Euro's roots can be traced to post-World War II era


MULTIMEDIA: An interactive timeline chronicling the history of the euro. (Requires Shockwave plug-in.)

Image NEW YORK -- It's hard to understand the euro without knowing the new currency's history.

The term "euro" was coined in December 1995 at a meeting of the European Council, a governing body of the European Union. The concept of a common currency, however, has been discussed ever since the end of World War II.

After the ravages of two great wars, European politicians hoped that an economic and monetary union would help curb future conflicts. Such a union would mean the creation of a single monetary policy within a single economic market.

An initial step in this direction came soon after World War II with the creation of the Single Market system to foster trade within Europe.

In 1977, the president of the European Commission officially put forth the idea of the European Monetary Union (EMU), which eventually became a reality as a result of the 1992 Maastricht Treaty.
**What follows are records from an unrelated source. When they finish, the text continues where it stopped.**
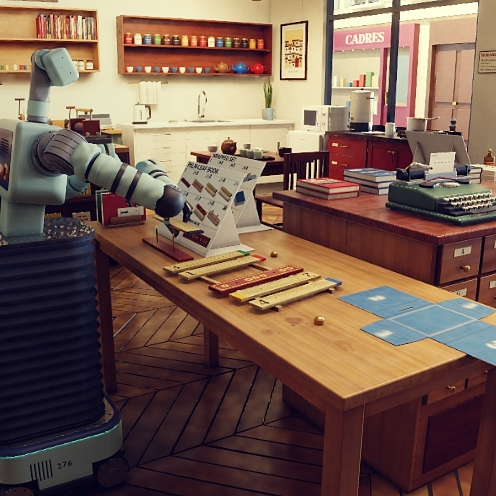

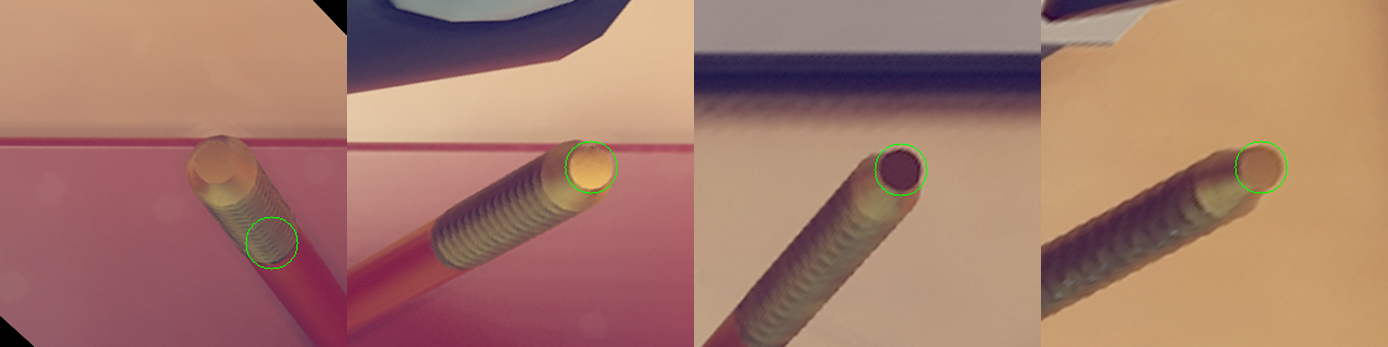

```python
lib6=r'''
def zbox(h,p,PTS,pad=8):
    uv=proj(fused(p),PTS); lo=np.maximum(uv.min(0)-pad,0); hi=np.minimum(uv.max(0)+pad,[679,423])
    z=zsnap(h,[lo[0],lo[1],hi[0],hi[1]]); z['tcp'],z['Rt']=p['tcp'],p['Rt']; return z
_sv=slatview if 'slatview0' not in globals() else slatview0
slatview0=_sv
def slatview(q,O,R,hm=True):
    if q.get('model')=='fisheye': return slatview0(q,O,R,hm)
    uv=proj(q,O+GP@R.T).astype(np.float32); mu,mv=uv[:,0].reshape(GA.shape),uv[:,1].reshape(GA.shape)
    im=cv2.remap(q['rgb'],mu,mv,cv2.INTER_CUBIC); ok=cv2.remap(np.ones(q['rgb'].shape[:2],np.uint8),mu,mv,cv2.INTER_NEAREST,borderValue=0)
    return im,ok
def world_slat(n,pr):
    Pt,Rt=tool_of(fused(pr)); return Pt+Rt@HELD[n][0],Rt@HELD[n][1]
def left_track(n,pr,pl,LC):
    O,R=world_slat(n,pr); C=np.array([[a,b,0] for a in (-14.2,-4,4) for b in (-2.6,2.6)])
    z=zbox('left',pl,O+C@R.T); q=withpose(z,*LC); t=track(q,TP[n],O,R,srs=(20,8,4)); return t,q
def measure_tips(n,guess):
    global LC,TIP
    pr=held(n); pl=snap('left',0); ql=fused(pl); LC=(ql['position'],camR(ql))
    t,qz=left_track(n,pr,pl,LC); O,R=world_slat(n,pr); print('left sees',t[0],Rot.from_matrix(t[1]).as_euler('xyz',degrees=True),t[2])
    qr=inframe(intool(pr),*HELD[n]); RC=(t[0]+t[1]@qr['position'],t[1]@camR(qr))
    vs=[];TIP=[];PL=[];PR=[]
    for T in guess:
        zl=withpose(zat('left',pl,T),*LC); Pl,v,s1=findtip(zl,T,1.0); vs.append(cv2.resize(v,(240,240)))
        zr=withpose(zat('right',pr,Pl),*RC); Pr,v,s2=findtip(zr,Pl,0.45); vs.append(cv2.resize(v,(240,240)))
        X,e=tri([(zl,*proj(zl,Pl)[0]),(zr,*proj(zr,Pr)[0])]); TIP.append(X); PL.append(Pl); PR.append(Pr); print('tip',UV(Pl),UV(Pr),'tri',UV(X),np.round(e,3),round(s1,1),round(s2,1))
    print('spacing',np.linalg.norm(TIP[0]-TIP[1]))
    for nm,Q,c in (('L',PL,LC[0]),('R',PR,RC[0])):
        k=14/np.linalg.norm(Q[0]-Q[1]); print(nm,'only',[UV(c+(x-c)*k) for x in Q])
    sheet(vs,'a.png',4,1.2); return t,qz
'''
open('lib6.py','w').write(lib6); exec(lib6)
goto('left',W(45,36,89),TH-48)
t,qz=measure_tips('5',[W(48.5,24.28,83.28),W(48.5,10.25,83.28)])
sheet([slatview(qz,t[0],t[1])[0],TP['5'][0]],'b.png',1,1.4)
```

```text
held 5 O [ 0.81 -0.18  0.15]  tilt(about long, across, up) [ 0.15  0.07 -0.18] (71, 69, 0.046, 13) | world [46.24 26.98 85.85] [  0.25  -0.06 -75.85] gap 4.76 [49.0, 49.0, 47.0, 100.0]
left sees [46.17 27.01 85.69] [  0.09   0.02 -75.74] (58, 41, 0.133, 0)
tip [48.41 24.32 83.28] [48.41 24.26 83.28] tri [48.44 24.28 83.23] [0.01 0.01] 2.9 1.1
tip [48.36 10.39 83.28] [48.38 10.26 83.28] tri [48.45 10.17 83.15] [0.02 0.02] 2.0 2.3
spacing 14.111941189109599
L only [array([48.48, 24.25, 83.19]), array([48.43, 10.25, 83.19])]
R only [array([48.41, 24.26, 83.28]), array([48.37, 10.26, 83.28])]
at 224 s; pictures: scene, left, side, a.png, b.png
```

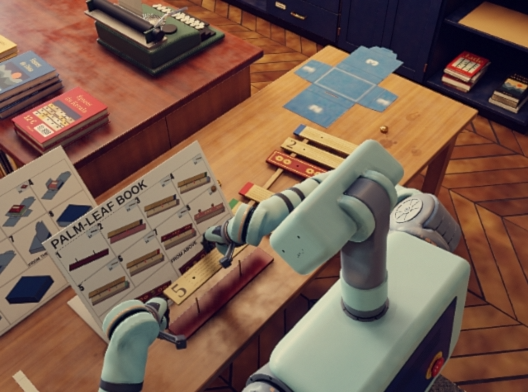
That treaty stipulated that the union would promote economic progress and referred to the "irrevocable fixing of a single currency, the European Currency Unit, (ECU), and a single monetary policy and exchange-rate policy."

The ECU, which becomes the euro on Jan. 1, is the basket of 15 currencies representing the members of the European Union.

All members of the European Union were eligible to join the monetary union, but they had to meet strict financial criteria, such as limited budget deficits and low inflation. Denmark, Sweden and the U.K. chose not to join the union but still have the option to do so. Greece was unable to qualify for the monetary union but may try again in the future.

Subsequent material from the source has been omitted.